First Thrills - Lee Child [108]
“Have you ever had Swiss chocolate?” Herman asked.
Joachim clasped his hands in his lap.
“I can almost smell it,” Herman continued. “Thick dark chocolate with bitter marzipan.”
“Or with—” Joachim did not finish his sentence, surprised that he had even begun it.
“Peppermint,” Herman finished. “Crisp peppermint.”
Joachim pushed his chin against his chest. His shoulders were taut and raised, and he forced them down. He would not think about chocolate.
Herman swallowed. “I wanted to go to school in Zürich. A friend of mine went. Came back in thirty-three as a Nazi. I was stunned.”
Joachim raised his head. “It’s hard to lose a friend that way.”
Herman searched Joachim’s face. “It’s hard to lose a friend any way.”
Joachim tried to imagine the friendship he could have had with Herman in Berlin.
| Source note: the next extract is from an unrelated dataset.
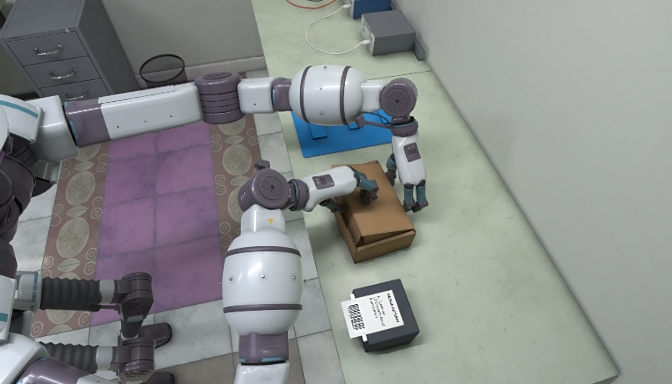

Then someone farther down the car coughed, and he forced his mind to go blank.
Herman rubbed his hands together. “When do we arrive in Dachau?”
“I don’t know. Try to sleep.”
Herman almost fell when the train abruptly slowed to climb a steep grade. “I could run faster than this train.”
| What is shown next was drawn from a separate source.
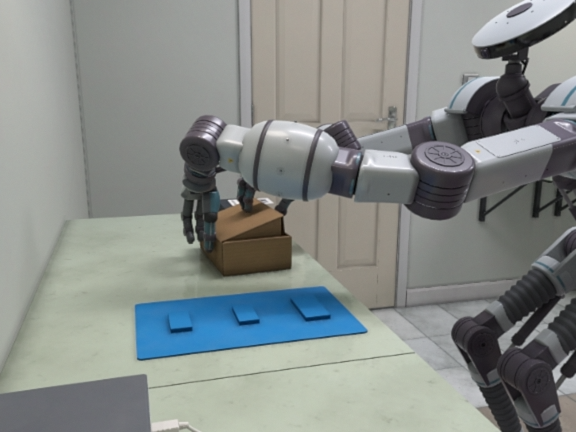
Joachim laughed, quietly and cynically. “What good is that? Do you want to run to the next car? Get there earlier?”
Herman’s words tumbled out. “We can get out of that door. It’s not wired on very well. We could jump off the train and no one would notice.”
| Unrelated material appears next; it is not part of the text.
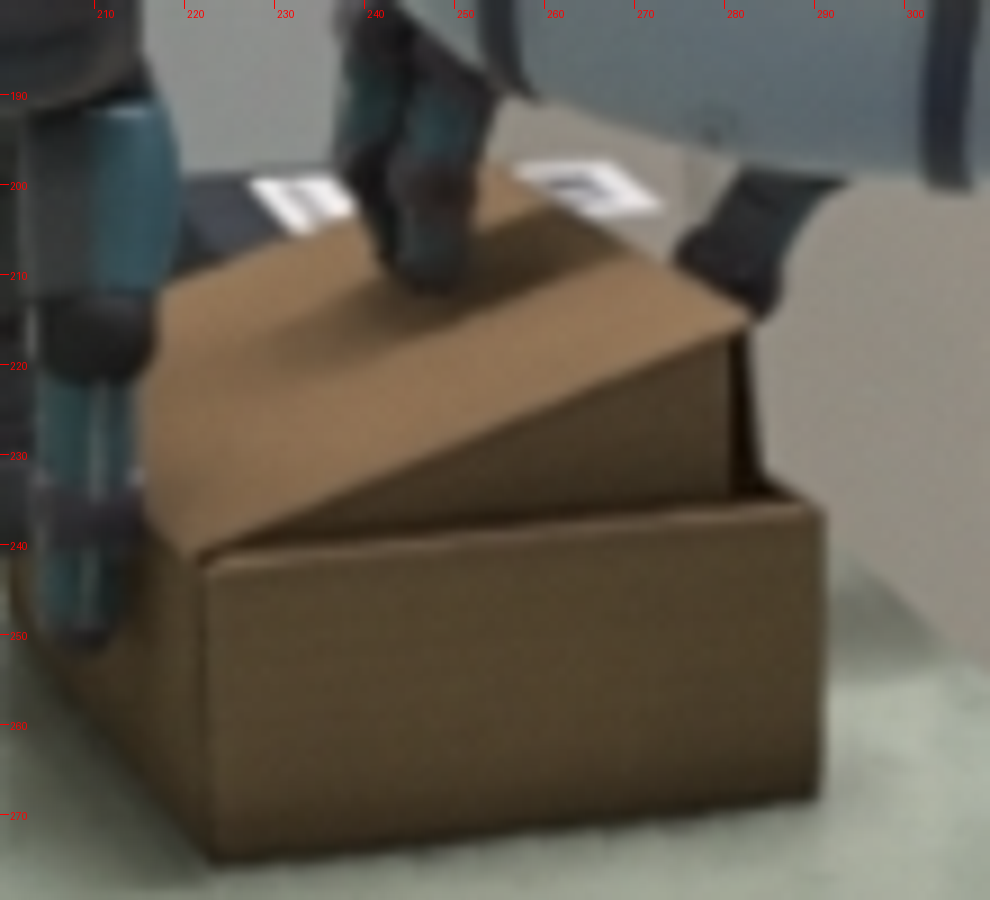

Joachim’s stomach clenched again. His hands trembled. He could not remember when he had been so terrified. Even when the Nazis came for him, he was not so afraid. “The Nazis notice everything.”
“Not everything,” Herman said, staring at Joachim’s yellow triangle. “Not everything.”
“If they catch you, they will kill you. Slowly.”
Herman smiled. Suddenly he looked very old, and Joachim flinched away from him. “Aren’t we dying slowly now?”
Joachim thought of the cold outside, the Nazis who were sure to be around with rifles, the incredible distance to the Swiss border. They would never make it. Never.
He spoke to his worn wooden shoes. “Eventually the war will end, and Germany will lose. They will set us free then.”
“Maybe,” Herman said. “Eventually.”
Joachim stared at a brown stain on top of one shoe. Blood? he wondered. “It won’t be too long.”
“Are you daring to dream?” Herman mocked him as he turned to the door. “You shouldn’t do that. It’s not careful.”
Joachim’s voice trembled. “I don’t want you to go.”
“By this time next week we could be in Switzerland, with Kurt.”
“Or we could be dead.”
“Or we could be dead,” Herman repeated. “We could be dead anyway. At least this way we get to decide.”
Muscles tightened in the backs of Joachim’s legs. He wanted to stand. But he did not know what kind of death waited outside. It would be a death, probably a sooner death than awaited him at Dachau. A sooner death.
Herman dropped his warm hand onto the crown of Joachim’s head. “I’m leaving. Are you coming with me?”
Joachim shook his head. He needed time. He hated his cowardly survival instinct.
“Kurt didn’t escape to Switzerland,” Herman said abruptly. He withdrew his hand, the spot he’d warmed now colder than the rest of Joachim’s head. “Kurt died.”
Joachim’s stomach convulsed. His voice almost broke when he spoke, but he brought it under control. “I don’t know any Kurt and I don’t care what he did.”
He gazed into Herman’s eyes, surprised that they were such a vivid blue. They reminded him of a mountain lake he swam across as a child. Joachim dropped his eyes first.
“Be careful then, Joachim Rosen.”
Herman forced the door out, grunting as his arms shook with the strain. Slowly, the wire stretched. Joachim admired his strength. He could never force the door like that.
“Good-bye.” Herman dropped out of the train into the snow.
For the first time since they took him, Joachim wept. He did not cry with the loud, wet wails of his childhood. He sat and wept the dry, silent sobs of a new grief.
The prisoner next to him reached over and put a cold hand on his arm. Joachim slowly brought himself under control.